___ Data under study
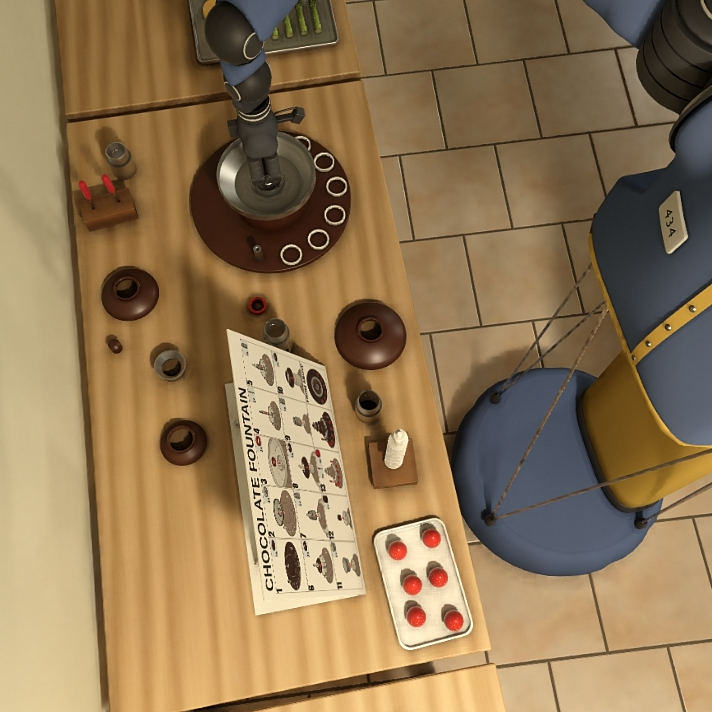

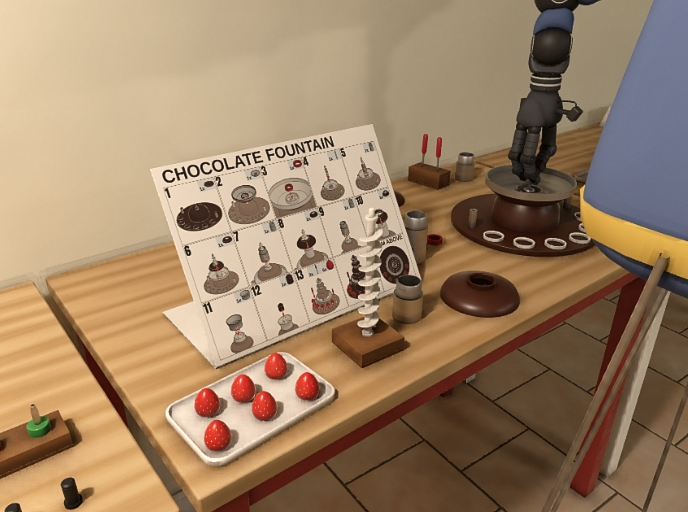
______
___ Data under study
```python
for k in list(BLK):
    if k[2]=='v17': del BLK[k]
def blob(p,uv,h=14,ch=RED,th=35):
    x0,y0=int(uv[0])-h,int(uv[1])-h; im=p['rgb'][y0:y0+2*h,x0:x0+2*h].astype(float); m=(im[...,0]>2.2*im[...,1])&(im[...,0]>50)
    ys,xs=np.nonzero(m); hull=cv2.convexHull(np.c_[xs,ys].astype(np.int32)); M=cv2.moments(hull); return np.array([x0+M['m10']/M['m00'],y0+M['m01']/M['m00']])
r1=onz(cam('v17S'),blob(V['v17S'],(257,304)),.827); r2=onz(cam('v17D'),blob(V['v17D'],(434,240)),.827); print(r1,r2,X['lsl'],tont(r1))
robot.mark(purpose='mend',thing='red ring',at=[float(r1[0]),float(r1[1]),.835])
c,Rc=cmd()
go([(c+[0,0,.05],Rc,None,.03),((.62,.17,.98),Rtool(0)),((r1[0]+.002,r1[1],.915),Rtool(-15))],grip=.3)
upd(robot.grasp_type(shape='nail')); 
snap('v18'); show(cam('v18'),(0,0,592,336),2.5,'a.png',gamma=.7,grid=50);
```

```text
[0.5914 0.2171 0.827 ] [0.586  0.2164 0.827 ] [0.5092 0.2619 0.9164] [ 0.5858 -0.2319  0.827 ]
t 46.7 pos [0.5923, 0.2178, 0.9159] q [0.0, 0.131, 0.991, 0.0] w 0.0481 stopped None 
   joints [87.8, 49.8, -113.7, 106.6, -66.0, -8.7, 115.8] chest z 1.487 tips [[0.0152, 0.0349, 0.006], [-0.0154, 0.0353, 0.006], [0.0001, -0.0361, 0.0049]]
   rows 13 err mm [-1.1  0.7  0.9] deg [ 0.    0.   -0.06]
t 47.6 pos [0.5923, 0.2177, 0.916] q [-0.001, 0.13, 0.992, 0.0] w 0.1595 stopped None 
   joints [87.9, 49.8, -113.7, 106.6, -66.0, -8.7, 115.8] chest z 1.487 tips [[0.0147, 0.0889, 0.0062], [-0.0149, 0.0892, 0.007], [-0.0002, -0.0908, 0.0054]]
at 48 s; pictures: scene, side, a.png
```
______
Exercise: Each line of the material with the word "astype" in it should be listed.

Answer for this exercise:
    x0,y0=int(uv[0])-h,int(uv[1])-h; im=p['rgb'][y0:y0+2*h,x0:x0+2*h].astype(float); m=(im[...,0]>2.2*im[...,1])&(im[...,0]>50)
    ys,xs=np.nonzero(m); hull=cv2.convexHull(np.c_[xs,ys].astype(np.int32)); M=cv2.moments(hull); return np.array([x0+M['m10']/M['m00'],y0+M['m01']/M['m00']])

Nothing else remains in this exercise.